Where is the tail relative to the head (up/down/left/right)? This nudges the agent toward the classic Snake survival strategy: chase your own tail, because the cell your tail is leaving is always about to become safe.

3. Danger Distance Instead of a Danger Bit

The old sensor was binary: obstacle in the next cell, yes or no. I replaced it with a ray-cast: how many clear cells are there before the first obstacle, normalized. 0 means "wall is right there," higher means "clear runway ahead." Same three directions, but now with depth.

def _ray_danger(self, head, d, body):
    steps = 0
    r, c = head[0] + d[0], head[1] + d[1]
    while 0 <= r < GRID_SIZE and 0 <= c < GRID_SIZE and (r, c) not in body:
        steps += 1
        r += d[0]
        c += d[1]
    return steps / GRID_SIZE

I also tossed in a normalized snake length so the policy can learn to get more cautious as it grows. All told, the observation went from 11 floats to 19.

A couple of correctness details that matter: both the flood-fill and the ray-cast treat the body as snake[:-1] — the tail cell is excluded, because it vacates on the next tick and isn't a real obstacle. This matches the actual self-collision rule in the game's step function, so the agent's perception lines up with reality. The flood-fill is also an iterative stack rather than recursion, since the pure-Python environment is already the training bottleneck and the hot path needs to stay tight.

The Payoff

Changing the observation shape means the old brain is incompatible — different input size — so I retrained from scratch. Worth a quick note: the trainer defaults to resuming from the last checkpoint, so the first run blew up with a shape-mismatch error until I passed --fresh. Obvious in hindsight.

Then the result: 100,000 timesteps with the new observation beat the old 2.5-million-step agent. Roughly twice as good — at 1/25th the training.

The new snake threads through tight gaps, follows its tail, and fills the board instead of strangling itself in a corner. Same algorithm. Same tiny network. Same reward function. The only thing that changed was what the agent was allowed to see.

The Lesson

It's tempting — especially right now — to treat every "the model isn't smart enough" problem as a compute problem. Train longer. Scale the network. Throw more at it.

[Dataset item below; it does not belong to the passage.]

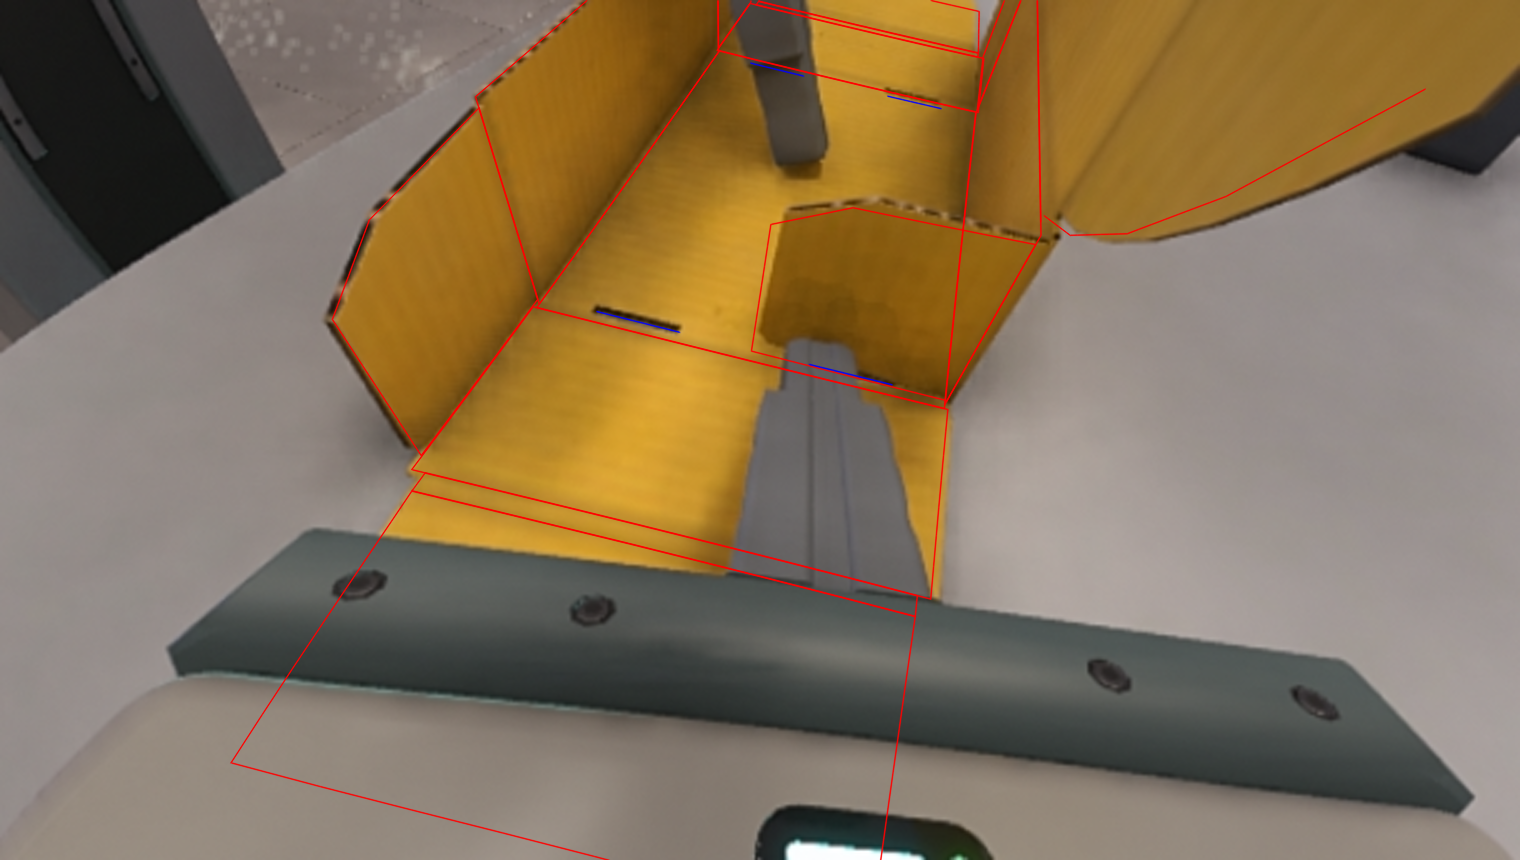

But compute can only optimize over the information you hand the model. 2.5 million steps couldn't teach the snake something its eyes couldn't report. The 25× speedup didn't come from a better optimizer or a bigger net. It came from a flood-fill — from deciding the agent should be able to see open space.

Representation is the lever. Before you scale the compute, ask whether the information the model needs is even in the input. Often it isn't, and the cheapest, highest-leverage fix in all of machine learning is just: let the model see the thing it needs to see.

The project is a Snake game + DQN agent that share a single Gymnasium environment, so the AI trains against exactly the game a human plays. Built in Python with stable-baselines3 and pygame-ce.